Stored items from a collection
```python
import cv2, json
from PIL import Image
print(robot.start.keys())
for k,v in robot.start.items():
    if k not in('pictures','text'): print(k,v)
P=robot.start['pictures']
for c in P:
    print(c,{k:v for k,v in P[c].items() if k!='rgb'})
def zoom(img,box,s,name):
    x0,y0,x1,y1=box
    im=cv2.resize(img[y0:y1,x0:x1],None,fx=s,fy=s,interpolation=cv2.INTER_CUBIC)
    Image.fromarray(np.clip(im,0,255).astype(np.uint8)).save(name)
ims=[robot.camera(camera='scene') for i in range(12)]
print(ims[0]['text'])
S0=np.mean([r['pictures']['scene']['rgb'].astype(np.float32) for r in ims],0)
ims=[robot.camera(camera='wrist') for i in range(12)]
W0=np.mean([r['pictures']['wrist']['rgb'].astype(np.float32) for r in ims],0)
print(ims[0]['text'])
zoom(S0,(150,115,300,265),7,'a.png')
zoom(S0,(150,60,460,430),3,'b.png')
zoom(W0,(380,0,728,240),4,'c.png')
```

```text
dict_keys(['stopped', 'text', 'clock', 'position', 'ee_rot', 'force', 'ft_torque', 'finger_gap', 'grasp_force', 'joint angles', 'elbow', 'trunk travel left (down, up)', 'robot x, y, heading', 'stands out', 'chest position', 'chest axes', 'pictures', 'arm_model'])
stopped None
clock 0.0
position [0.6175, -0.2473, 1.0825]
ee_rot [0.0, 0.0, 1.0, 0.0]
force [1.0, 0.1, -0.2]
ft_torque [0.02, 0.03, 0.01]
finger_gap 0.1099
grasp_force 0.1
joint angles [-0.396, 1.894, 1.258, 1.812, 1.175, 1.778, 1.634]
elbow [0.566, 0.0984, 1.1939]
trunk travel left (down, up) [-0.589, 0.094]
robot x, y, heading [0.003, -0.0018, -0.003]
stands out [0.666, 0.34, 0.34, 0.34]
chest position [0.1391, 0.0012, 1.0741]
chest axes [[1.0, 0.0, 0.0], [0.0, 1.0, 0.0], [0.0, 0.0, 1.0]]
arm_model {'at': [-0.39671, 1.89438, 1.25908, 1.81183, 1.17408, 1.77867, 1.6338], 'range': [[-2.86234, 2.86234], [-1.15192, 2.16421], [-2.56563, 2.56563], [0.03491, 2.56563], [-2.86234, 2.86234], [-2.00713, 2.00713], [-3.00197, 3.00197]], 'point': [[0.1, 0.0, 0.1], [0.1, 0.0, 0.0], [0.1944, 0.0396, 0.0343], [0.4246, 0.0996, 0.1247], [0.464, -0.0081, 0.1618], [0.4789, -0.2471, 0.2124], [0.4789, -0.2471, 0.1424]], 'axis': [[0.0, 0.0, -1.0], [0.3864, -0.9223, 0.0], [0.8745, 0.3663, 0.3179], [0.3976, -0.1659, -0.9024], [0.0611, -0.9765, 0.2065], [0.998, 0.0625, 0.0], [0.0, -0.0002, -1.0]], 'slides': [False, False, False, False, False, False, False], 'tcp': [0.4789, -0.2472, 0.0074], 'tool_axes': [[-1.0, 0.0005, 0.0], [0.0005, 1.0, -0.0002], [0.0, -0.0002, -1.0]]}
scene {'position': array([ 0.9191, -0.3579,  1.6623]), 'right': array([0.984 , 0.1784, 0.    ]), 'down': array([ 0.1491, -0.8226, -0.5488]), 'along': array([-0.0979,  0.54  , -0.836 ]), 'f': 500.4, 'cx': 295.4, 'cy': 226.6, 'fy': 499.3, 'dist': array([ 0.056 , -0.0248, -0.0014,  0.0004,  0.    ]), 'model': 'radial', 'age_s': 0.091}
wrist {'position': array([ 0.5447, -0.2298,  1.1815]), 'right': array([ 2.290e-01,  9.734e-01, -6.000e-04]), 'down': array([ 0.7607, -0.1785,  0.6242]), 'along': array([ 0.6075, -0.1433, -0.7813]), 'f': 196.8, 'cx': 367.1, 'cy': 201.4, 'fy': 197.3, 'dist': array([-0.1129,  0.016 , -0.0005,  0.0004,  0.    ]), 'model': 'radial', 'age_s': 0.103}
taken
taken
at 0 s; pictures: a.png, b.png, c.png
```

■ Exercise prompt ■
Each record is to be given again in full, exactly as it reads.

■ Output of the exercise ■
```python
import cv2, json
from PIL import Image
print(robot.start.keys())
for k,v in robot.start.items():
    if k not in('pictures','text'): print(k,v)
P=robot.start['pictures']
for c in P:
    print(c,{k:v for k,v in P[c].items() if k!='rgb'})
def zoom(img,box,s,name):
    x0,y0,x1,y1=box
    im=cv2.resize(img[y0:y1,x0:x1],None,fx=s,fy=s,interpolation=cv2.INTER_CUBIC)
    Image.fromarray(np.clip(im,0,255).astype(np.uint8)).save(name)
ims=[robot.camera(camera='scene') for i in range(12)]
print(ims[0]['text'])
S0=np.mean([r['pictures']['scene']['rgb'].astype(np.float32) for r in ims],0)
ims=[robot.camera(camera='wrist') for i in range(12)]
W0=np.mean([r['pictures']['wrist']['rgb'].astype(np.float32) for r in ims],0)
print(ims[0]['text'])
zoom(S0,(150,115,300,265),7,'a.png')
zoom(S0,(150,60,460,430),3,'b.png')
zoom(W0,(380,0,728,240),4,'c.png')
```

```text
dict_keys(['stopped', 'text', 'clock', 'position', 'ee_rot', 'force', 'ft_torque', 'finger_gap', 'grasp_force', 'joint angles', 'elbow', 'trunk travel left (down, up)', 'robot x, y, heading', 'stands out', 'chest position', 'chest axes', 'pictures', 'arm_model'])
stopped None
clock 0.0
position [0.6175, -0.2473, 1.0825]
ee_rot [0.0, 0.0, 1.0, 0.0]
force [1.0, 0.1, -0.2]
ft_torque [0.02, 0.03, 0.01]
finger_gap 0.1099
grasp_force 0.1
joint angles [-0.396, 1.894, 1.258, 1.812, 1.175, 1.778, 1.634]
elbow [0.566, 0.0984, 1.1939]
trunk travel left (down, up) [-0.589, 0.094]
robot x, y, heading [0.003, -0.0018, -0.003]
stands out [0.666, 0.34, 0.34, 0.34]
chest position [0.1391, 0.0012, 1.0741]
chest axes [[1.0, 0.0, 0.0], [0.0, 1.0, 0.0], [0.0, 0.0, 1.0]]
arm_model {'at': [-0.39671, 1.89438, 1.25908, 1.81183, 1.17408, 1.77867, 1.6338], 'range': [[-2.86234, 2.86234], [-1.15192, 2.16421], [-2.56563, 2.56563], [0.03491, 2.56563], [-2.86234, 2.86234], [-2.00713, 2.00713], [-3.00197, 3.00197]], 'point': [[0.1, 0.0, 0.1], [0.1, 0.0, 0.0], [0.1944, 0.0396, 0.0343], [0.4246, 0.0996, 0.1247], [0.464, -0.0081, 0.1618], [0.4789, -0.2471, 0.2124], [0.4789, -0.2471, 0.1424]], 'axis': [[0.0, 0.0, -1.0], [0.3864, -0.9223, 0.0], [0.8745, 0.3663, 0.3179], [0.3976, -0.1659, -0.9024], [0.0611, -0.9765, 0.2065], [0.998, 0.0625, 0.0], [0.0, -0.0002, -1.0]], 'slides': [False, False, False, False, False, False, False], 'tcp': [0.4789, -0.2472, 0.0074], 'tool_axes': [[-1.0, 0.0005, 0.0], [0.0005, 1.0, -0.0002], [0.0, -0.0002, -1.0]]}
scene {'position': array([ 0.9191, -0.3579,  1.6623]), 'right': array([0.984 , 0.1784, 0.    ]), 'down': array([ 0.1491, -0.8226, -0.5488]), 'along': array([-0.0979,  0.54  , -0.836 ]), 'f': 500.4, 'cx': 295.4, 'cy': 226.6, 'fy': 499.3, 'dist': array([ 0.056 , -0.0248, -0.0014,  0.0004,  0.    ]), 'model': 'radial', 'age_s': 0.091}
wrist {'position': array([ 0.5447, -0.2298,  1.1815]), 'right': array([ 2.290e-01,  9.734e-01, -6.000e-04]), 'down': array([ 0.7607, -0.1785,  0.6242]), 'along': array([ 0.6075, -0.1433, -0.7813]), 'f': 196.8, 'cx': 367.1, 'cy': 201.4, 'fy': 197.3, 'dist': array([-0.1129,  0.016 , -0.0005,  0.0004,  0.    ]), 'model': 'radial', 'age_s': 0.103}
taken
taken
at 0 s; pictures: a.png, b.png, c.png
```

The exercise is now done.